Emma Back and Alix Beith, consultants to the CGD Drug Resistance Working Group, contributed to this post.
There’s a lot of attention being paid to the counterfeit drug trade at the moment. Former President of France, Jacques Chirac, recently chaired a meeting with West African leaders to discuss how to crack down on counterfeiting. Meanwhile, the Wellcome Trust and the American Pharmaceutical Group held an Opinion Formers' conference on counterfeit medicines (presentations here); the International Federation of Pharmaceutical Manufacturers and Associations produced a brief on the issue; and Roger Bate has continued to draw attention to counterfeits and other drug quality issues in developing countries, including through his book Making a Killing. And this is all on top of the WHO-hosted IMPACT initiative on counterfeits, which started in 2006.
This attention is fully justified. Counterfeit drugs kill – and they do it while shaking people’s confidence in governments’ ability to protect the health of their citizens. The Pharmaceutical Security Institute, an industry supported non-profit, identified 1,834 incidents of known counterfeiting in 2008. While some counterfeits are close copies of the original drug, most are not, and many contain no active ingredients at all. The result for the patient is prolonged illness and even death, with the risks particularly high for children suffering an acute febrile illness, such as malaria.
But the public health risks go beyond such immediate suffering.

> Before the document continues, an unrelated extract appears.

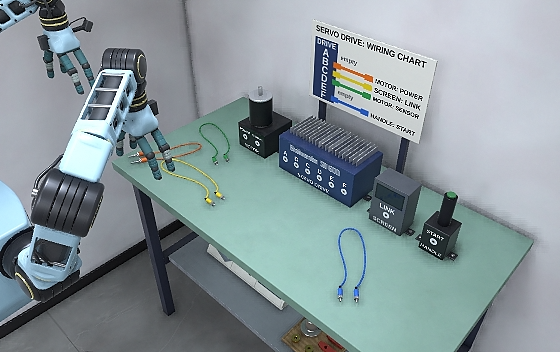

Drugs that contain a little – but not enough – active ingredient, or that include only one active ingredient where a combination is needed for effective therapy, present ideal conditions for microbes to mutate in response to the drug. The drug resistance that results creates a huge additional cost, threatening the usefulness of quality-assured products for all prospective patients.

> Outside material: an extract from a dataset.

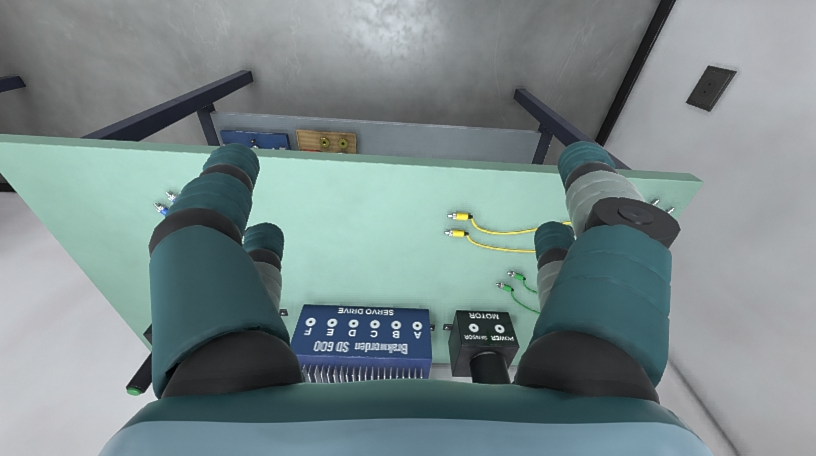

Drug manufacturers share responsibility with regulatory authorities for providing safe, quality-assured drugs and for tracking their continued effectiveness. Pharmaceutical companies should be more actively engaged in efforts to ensure that the drugs that reach patients are what they say they are. While there are examples of industry investing in this area – as GSK did through the Alexander Project when they had investments in antibiotics to protect – more is needed.

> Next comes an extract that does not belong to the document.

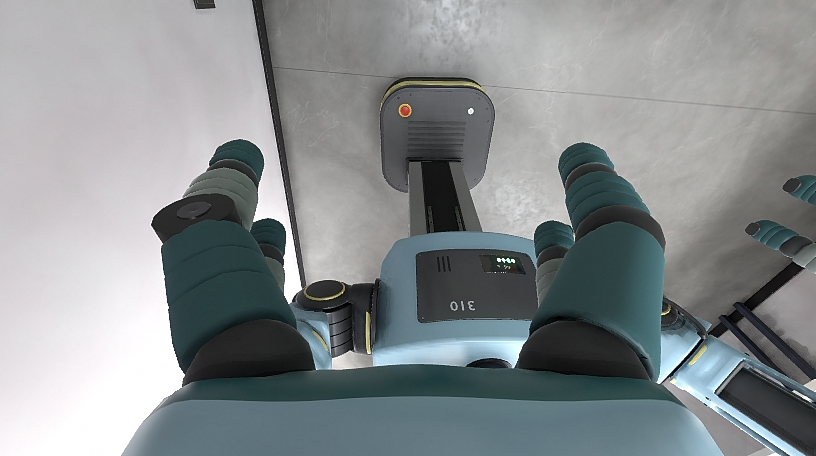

The CGD Drug Resistance Working Group’s draft report recommends development of industry-wide standards for pharmaceutical companies and distributors to encourage them to pay attention to quality issues that affect drug resistance beyond the manufacturing stage, as they package, store, and distribute their products. Such standards might also cover post-marketing surveillance activities, and the information provided to healthcare providers and patients, for example through promotional materials or package inserts.
Another part of the answer is to strengthen national drug regulatory agencies so they are better equipped to stem the circulation of substandard and counterfeit products on their markets. The CGD draft report recommends using regional regulatory networks to facilitate the sharing of data on substandard and counterfeit products as well as other information relevant to drug resistance.
For now, the attention of politicians, national drug regulators, global health agencies, and pharmaceutical companies is focused on tackling counterfeiting. But as they meet, they must keep drug resistance and other public health impacts uppermost in their minds. Counterfeiting is a crime. But its victims go beyond the companies whose intellectual property has been stolen and the procurement agencies whose resources are being wasted. The victims are sick patients everywhere, now and in the future – and substandard products of every type, not just counterfeits, present a risk. Sadly, every day we wait to address this problem, the number of victims grows.